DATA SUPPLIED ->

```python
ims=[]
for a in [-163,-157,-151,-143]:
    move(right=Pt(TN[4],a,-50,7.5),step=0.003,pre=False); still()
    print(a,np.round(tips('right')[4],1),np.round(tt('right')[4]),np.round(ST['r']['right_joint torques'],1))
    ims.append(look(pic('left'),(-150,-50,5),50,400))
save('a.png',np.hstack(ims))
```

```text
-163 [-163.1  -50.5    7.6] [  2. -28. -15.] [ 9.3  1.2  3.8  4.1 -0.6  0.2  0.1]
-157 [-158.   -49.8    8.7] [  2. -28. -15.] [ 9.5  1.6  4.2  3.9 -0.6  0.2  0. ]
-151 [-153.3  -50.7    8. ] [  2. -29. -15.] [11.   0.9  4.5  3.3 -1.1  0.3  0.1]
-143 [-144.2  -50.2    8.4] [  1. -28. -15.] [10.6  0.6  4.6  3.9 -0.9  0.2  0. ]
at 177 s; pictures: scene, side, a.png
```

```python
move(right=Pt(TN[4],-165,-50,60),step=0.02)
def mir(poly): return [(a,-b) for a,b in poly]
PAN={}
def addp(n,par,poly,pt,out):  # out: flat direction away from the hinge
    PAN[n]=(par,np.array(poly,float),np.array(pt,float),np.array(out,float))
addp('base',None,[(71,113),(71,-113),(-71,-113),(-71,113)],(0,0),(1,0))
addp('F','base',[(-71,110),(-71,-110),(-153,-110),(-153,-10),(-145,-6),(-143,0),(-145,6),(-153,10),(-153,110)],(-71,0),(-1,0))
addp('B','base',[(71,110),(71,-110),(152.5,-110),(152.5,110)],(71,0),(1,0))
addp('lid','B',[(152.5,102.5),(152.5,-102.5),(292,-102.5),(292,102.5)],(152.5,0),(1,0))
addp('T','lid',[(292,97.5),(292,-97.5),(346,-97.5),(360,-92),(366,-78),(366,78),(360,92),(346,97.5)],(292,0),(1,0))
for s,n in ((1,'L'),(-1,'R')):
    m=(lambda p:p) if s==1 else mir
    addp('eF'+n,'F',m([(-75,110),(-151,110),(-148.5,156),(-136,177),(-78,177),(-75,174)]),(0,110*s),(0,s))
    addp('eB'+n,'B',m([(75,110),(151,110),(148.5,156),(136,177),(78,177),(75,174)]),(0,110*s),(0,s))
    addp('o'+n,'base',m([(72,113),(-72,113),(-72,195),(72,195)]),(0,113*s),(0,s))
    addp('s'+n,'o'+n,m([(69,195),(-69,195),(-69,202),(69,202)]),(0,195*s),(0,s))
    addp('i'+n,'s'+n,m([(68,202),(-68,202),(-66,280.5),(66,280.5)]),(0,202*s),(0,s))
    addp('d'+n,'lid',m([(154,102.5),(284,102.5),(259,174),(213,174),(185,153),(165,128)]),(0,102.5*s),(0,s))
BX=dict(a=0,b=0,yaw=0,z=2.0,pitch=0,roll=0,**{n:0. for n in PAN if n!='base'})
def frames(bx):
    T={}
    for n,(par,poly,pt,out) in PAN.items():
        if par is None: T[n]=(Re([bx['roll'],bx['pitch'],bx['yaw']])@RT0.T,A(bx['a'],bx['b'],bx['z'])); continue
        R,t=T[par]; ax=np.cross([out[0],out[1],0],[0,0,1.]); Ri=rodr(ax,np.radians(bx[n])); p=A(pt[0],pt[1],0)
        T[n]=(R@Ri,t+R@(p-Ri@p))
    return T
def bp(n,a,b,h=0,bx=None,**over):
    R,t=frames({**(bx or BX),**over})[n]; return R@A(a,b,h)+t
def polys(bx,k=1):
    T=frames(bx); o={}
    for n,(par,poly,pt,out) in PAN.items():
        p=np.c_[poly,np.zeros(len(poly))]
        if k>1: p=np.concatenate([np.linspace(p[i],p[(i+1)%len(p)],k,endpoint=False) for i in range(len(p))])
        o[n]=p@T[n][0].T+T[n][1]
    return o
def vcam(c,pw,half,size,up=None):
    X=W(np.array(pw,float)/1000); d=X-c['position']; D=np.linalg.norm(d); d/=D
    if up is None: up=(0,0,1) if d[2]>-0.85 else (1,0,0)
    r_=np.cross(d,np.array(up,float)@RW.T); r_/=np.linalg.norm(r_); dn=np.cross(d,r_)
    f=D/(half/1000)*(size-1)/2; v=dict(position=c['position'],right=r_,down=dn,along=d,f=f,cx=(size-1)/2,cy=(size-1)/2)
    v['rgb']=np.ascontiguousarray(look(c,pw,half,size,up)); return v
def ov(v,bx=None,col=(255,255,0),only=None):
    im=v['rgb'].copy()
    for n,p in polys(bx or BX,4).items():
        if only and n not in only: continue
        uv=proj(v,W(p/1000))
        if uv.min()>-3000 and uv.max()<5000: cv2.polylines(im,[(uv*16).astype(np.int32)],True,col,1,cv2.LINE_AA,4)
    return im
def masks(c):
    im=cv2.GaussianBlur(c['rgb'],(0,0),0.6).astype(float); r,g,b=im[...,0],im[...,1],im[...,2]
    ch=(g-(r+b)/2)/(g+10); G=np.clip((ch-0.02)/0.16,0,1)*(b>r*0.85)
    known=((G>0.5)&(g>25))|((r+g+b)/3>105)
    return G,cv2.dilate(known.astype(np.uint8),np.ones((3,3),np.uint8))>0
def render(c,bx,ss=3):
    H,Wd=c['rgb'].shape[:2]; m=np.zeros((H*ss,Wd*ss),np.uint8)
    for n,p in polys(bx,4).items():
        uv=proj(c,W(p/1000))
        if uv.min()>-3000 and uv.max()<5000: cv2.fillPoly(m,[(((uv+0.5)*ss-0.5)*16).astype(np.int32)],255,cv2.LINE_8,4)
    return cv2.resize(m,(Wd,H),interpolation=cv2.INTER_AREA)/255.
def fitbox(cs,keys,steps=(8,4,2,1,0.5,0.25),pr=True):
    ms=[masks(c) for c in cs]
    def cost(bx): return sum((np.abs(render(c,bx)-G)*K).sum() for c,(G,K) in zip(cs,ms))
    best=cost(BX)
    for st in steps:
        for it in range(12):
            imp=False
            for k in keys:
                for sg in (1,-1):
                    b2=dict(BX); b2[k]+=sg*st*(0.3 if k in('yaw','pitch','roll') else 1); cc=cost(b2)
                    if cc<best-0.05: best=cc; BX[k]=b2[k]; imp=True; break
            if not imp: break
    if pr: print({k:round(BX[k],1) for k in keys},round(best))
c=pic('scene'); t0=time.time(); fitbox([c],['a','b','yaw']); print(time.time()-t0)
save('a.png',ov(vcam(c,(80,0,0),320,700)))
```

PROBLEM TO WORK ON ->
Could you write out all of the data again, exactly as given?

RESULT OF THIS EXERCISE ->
```python
ims=[]
for a in [-163,-157,-151,-143]:
    move(right=Pt(TN[4],a,-50,7.5),step=0.003,pre=False); still()
    print(a,np.round(tips('right')[4],1),np.round(tt('right')[4]),np.round(ST['r']['right_joint torques'],1))
    ims.append(look(pic('left'),(-150,-50,5),50,400))
save('a.png',np.hstack(ims))
```

```text
-163 [-163.1  -50.5    7.6] [  2. -28. -15.] [ 9.3  1.2  3.8  4.1 -0.6  0.2  0.1]
-157 [-158.   -49.8    8.7] [  2. -28. -15.] [ 9.5  1.6  4.2  3.9 -0.6  0.2  0. ]
-151 [-153.3  -50.7    8. ] [  2. -29. -15.] [11.   0.9  4.5  3.3 -1.1  0.3  0.1]
-143 [-144.2  -50.2    8.4] [  1. -28. -15.] [10.6  0.6  4.6  3.9 -0.9  0.2  0. ]
at 177 s; pictures: scene, side, a.png
```

```python
move(right=Pt(TN[4],-165,-50,60),step=0.02)
def mir(poly): return [(a,-b) for a,b in poly]
PAN={}
def addp(n,par,poly,pt,out):  # out: flat direction away from the hinge
    PAN[n]=(par,np.array(poly,float),np.array(pt,float),np.array(out,float))
addp('base',None,[(71,113),(71,-113),(-71,-113),(-71,113)],(0,0),(1,0))
addp('F','base',[(-71,110),(-71,-110),(-153,-110),(-153,-10),(-145,-6),(-143,0),(-145,6),(-153,10),(-153,110)],(-71,0),(-1,0))
addp('B','base',[(71,110),(71,-110),(152.5,-110),(152.5,110)],(71,0),(1,0))
addp('lid','B',[(152.5,102.5),(152.5,-102.5),(292,-102.5),(292,102.5)],(152.5,0),(1,0))
addp('T','lid',[(292,97.5),(292,-97.5),(346,-97.5),(360,-92),(366,-78),(366,78),(360,92),(346,97.5)],(292,0),(1,0))
for s,n in ((1,'L'),(-1,'R')):
    m=(lambda p:p) if s==1 else mir
    addp('eF'+n,'F',m([(-75,110),(-151,110),(-148.5,156),(-136,177),(-78,177),(-75,174)]),(0,110*s),(0,s))
    addp('eB'+n,'B',m([(75,110),(151,110),(148.5,156),(136,177),(78,177),(75,174)]),(0,110*s),(0,s))
    addp('o'+n,'base',m([(72,113),(-72,113),(-72,195),(72,195)]),(0,113*s),(0,s))
    addp('s'+n,'o'+n,m([(69,195),(-69,195),(-69,202),(69,202)]),(0,195*s),(0,s))
    addp('i'+n,'s'+n,m([(68,202),(-68,202),(-66,280.5),(66,280.5)]),(0,202*s),(0,s))
    addp('d'+n,'lid',m([(154,102.5),(284,102.5),(259,174),(213,174),(185,153),(165,128)]),(0,102.5*s),(0,s))
BX=dict(a=0,b=0,yaw=0,z=2.0,pitch=0,roll=0,**{n:0. for n in PAN if n!='base'})
def frames(bx):
    T={}
    for n,(par,poly,pt,out) in PAN.items():
        if par is None: T[n]=(Re([bx['roll'],bx['pitch'],bx['yaw']])@RT0.T,A(bx['a'],bx['b'],bx['z'])); continue
        R,t=T[par]; ax=np.cross([out[0],out[1],0],[0,0,1.]); Ri=rodr(ax,np.radians(bx[n])); p=A(pt[0],pt[1],0)
        T[n]=(R@Ri,t+R@(p-Ri@p))
    return T
def bp(n,a,b,h=0,bx=None,**over):
    R,t=frames({**(bx or BX),**over})[n]; return R@A(a,b,h)+t
def polys(bx,k=1):
    T=frames(bx); o={}
    for n,(par,poly,pt,out) in PAN.items():
        p=np.c_[poly,np.zeros(len(poly))]
        if k>1: p=np.concatenate([np.linspace(p[i],p[(i+1)%len(p)],k,endpoint=False) for i in range(len(p))])
        o[n]=p@T[n][0].T+T[n][1]
    return o
def vcam(c,pw,half,size,up=None):
    X=W(np.array(pw,float)/1000); d=X-c['position']; D=np.linalg.norm(d); d/=D
    if up is None: up=(0,0,1) if d[2]>-0.85 else (1,0,0)
    r_=np.cross(d,np.array(up,float)@RW.T); r_/=np.linalg.norm(r_); dn=np.cross(d,r_)
    f=D/(half/1000)*(size-1)/2; v=dict(position=c['position'],right=r_,down=dn,along=d,f=f,cx=(size-1)/2,cy=(size-1)/2)
    v['rgb']=np.ascontiguousarray(look(c,pw,half,size,up)); return v
def ov(v,bx=None,col=(255,255,0),only=None):
    im=v['rgb'].copy()
    for n,p in polys(bx or BX,4).items():
        if only and n not in only: continue
        uv=proj(v,W(p/1000))
        if uv.min()>-3000 and uv.max()<5000: cv2.polylines(im,[(uv*16).astype(np.int32)],True,col,1,cv2.LINE_AA,4)
    return im
def masks(c):
    im=cv2.GaussianBlur(c['rgb'],(0,0),0.6).astype(float); r,g,b=im[...,0],im[...,1],im[...,2]
    ch=(g-(r+b)/2)/(g+10); G=np.clip((ch-0.02)/0.16,0,1)*(b>r*0.85)
    known=((G>0.5)&(g>25))|((r+g+b)/3>105)
    return G,cv2.dilate(known.astype(np.uint8),np.ones((3,3),np.uint8))>0
def render(c,bx,ss=3):
    H,Wd=c['rgb'].shape[:2]; m=np.zeros((H*ss,Wd*ss),np.uint8)
    for n,p in polys(bx,4).items():
        uv=proj(c,W(p/1000))
        if uv.min()>-3000 and uv.max()<5000: cv2.fillPoly(m,[(((uv+0.5)*ss-0.5)*16).astype(np.int32)],255,cv2.LINE_8,4)
    return cv2.resize(m,(Wd,H),interpolation=cv2.INTER_AREA)/255.
def fitbox(cs,keys,steps=(8,4,2,1,0.5,0.25),pr=True):
    ms=[masks(c) for c in cs]
    def cost(bx): return sum((np.abs(render(c,bx)-G)*K).sum() for c,(G,K) in zip(cs,ms))
    best=cost(BX)
    for st in steps:
        for it in range(12):
            imp=False
            for k in keys:
                for sg in (1,-1):
                    b2=dict(BX); b2[k]+=sg*st*(0.3 if k in('yaw','pitch','roll') else 1); cc=cost(b2)
                    if cc<best-0.05: best=cc; BX[k]=b2[k]; imp=True; break
            if not imp: break
    if pr: print({k:round(BX[k],1) for k in keys},round(best))
c=pic('scene'); t0=time.time(); fitbox([c],['a','b','yaw']); print(time.time()-t0)
save('a.png',ov(vcam(c,(80,0,0),320,700)))
```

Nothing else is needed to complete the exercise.